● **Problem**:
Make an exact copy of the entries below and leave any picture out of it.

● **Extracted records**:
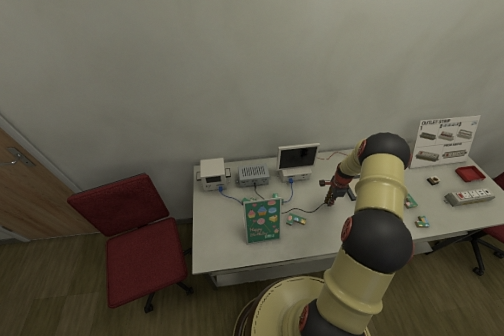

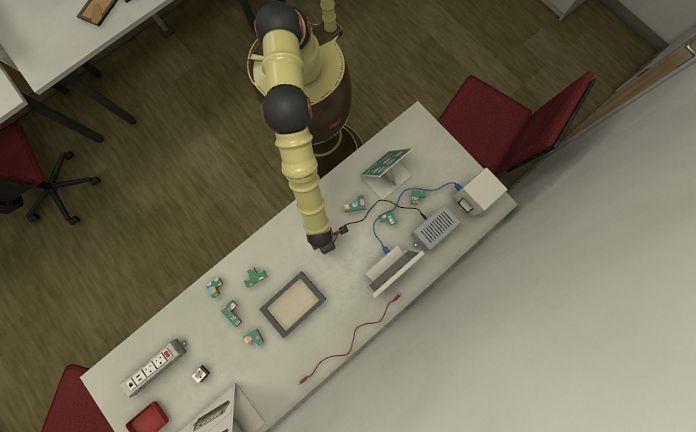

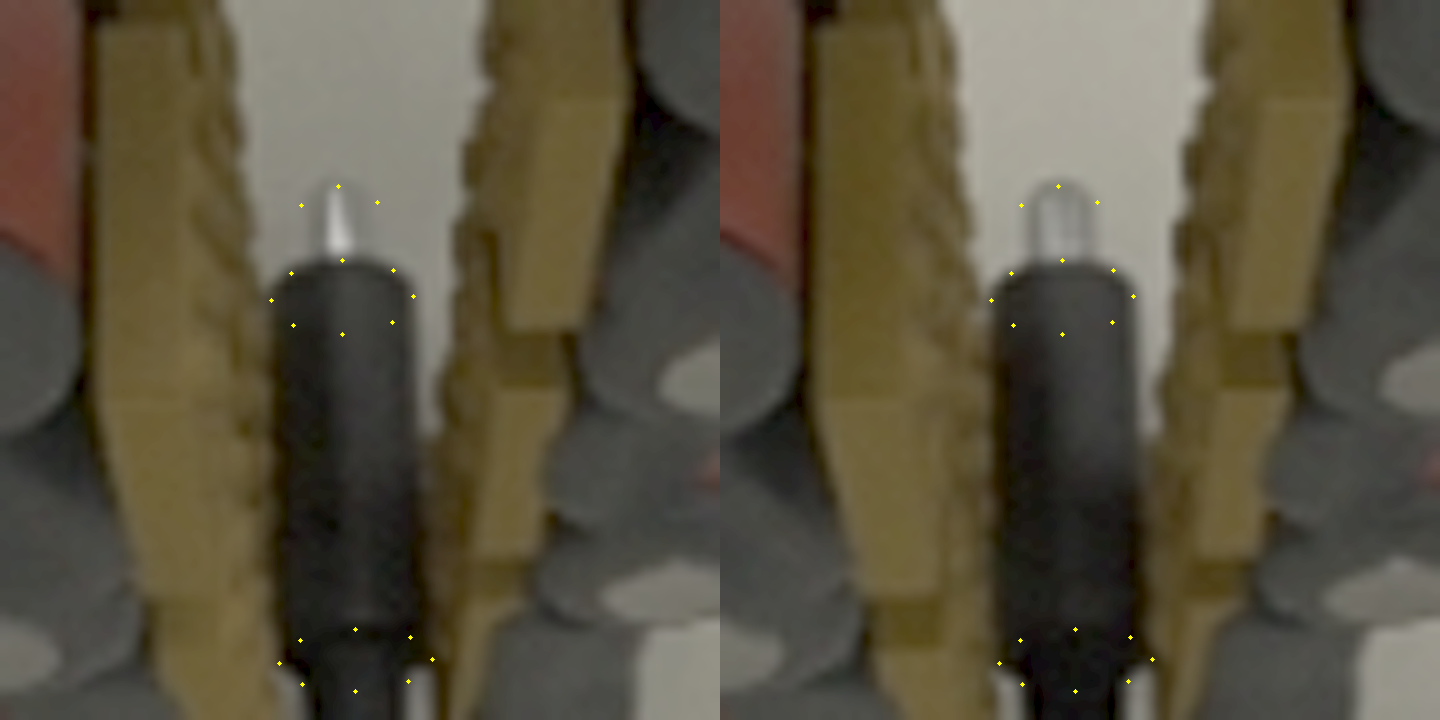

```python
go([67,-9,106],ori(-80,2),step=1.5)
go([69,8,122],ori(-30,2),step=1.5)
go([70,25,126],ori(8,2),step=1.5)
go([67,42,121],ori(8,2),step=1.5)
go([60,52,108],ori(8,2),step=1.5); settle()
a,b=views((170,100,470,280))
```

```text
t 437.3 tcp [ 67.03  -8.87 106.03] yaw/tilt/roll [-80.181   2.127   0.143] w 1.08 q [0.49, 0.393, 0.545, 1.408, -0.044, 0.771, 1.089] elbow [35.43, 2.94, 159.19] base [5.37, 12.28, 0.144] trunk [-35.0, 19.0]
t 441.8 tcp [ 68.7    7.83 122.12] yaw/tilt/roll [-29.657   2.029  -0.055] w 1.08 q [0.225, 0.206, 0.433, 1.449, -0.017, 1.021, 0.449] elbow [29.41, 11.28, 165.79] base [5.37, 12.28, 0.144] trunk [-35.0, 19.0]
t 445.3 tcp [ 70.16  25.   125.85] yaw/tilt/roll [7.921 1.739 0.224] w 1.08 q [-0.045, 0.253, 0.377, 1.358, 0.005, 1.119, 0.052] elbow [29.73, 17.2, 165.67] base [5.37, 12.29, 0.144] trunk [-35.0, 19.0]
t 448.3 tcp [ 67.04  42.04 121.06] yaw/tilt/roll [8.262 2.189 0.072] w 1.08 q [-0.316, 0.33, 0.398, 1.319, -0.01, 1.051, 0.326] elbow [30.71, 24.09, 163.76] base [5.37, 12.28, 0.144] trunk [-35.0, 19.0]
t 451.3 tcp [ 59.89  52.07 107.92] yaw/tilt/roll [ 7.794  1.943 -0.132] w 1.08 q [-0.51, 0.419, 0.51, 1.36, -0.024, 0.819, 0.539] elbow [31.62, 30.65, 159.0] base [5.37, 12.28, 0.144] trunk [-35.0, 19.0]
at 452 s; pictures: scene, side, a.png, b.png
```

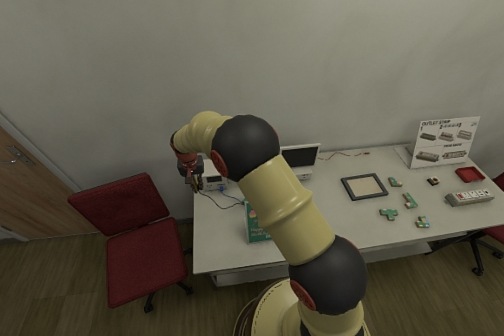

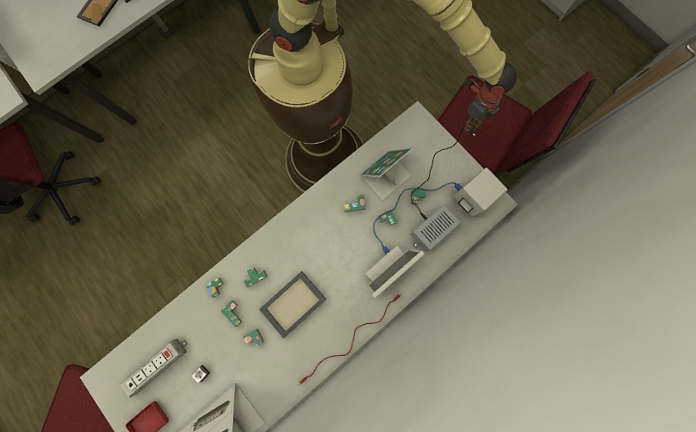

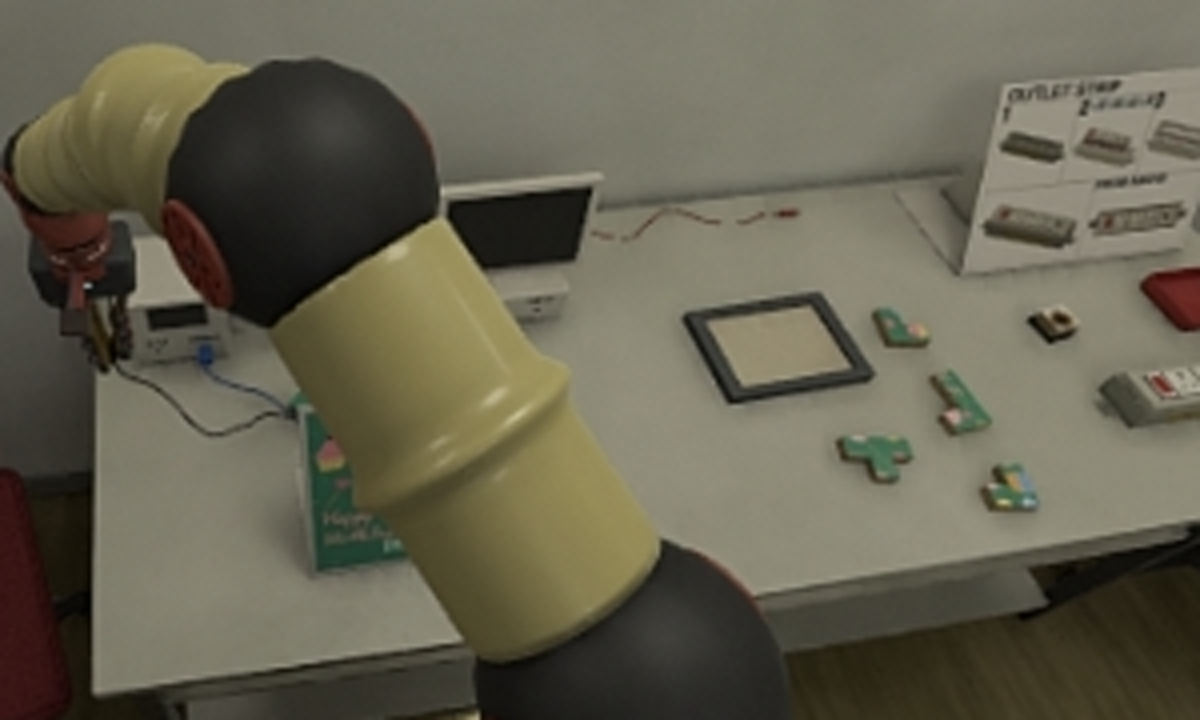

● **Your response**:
```python
go([67,-9,106],ori(-80,2),step=1.5)
go([69,8,122],ori(-30,2),step=1.5)
go([70,25,126],ori(8,2),step=1.5)
go([67,42,121],ori(8,2),step=1.5)
go([60,52,108],ori(8,2),step=1.5); settle()
a,b=views((170,100,470,280))
```

```text
t 437.3 tcp [ 67.03  -8.87 106.03] yaw/tilt/roll [-80.181   2.127   0.143] w 1.08 q [0.49, 0.393, 0.545, 1.408, -0.044, 0.771, 1.089] elbow [35.43, 2.94, 159.19] base [5.37, 12.28, 0.144] trunk [-35.0, 19.0]
t 441.8 tcp [ 68.7    7.83 122.12] yaw/tilt/roll [-29.657   2.029  -0.055] w 1.08 q [0.225, 0.206, 0.433, 1.449, -0.017, 1.021, 0.449] elbow [29.41, 11.28, 165.79] base [5.37, 12.28, 0.144] trunk [-35.0, 19.0]
t 445.3 tcp [ 70.16  25.   125.85] yaw/tilt/roll [7.921 1.739 0.224] w 1.08 q [-0.045, 0.253, 0.377, 1.358, 0.005, 1.119, 0.052] elbow [29.73, 17.2, 165.67] base [5.37, 12.29, 0.144] trunk [-35.0, 19.0]
t 448.3 tcp [ 67.04  42.04 121.06] yaw/tilt/roll [8.262 2.189 0.072] w 1.08 q [-0.316, 0.33, 0.398, 1.319, -0.01, 1.051, 0.326] elbow [30.71, 24.09, 163.76] base [5.37, 12.28, 0.144] trunk [-35.0, 19.0]
t 451.3 tcp [ 59.89  52.07 107.92] yaw/tilt/roll [ 7.794  1.943 -0.132] w 1.08 q [-0.51, 0.419, 0.51, 1.36, -0.024, 0.819, 0.539] elbow [31.62, 30.65, 159.0] base [5.37, 12.28, 0.144] trunk [-35.0, 19.0]
at 452 s; pictures: scene, side, a.png, b.png
```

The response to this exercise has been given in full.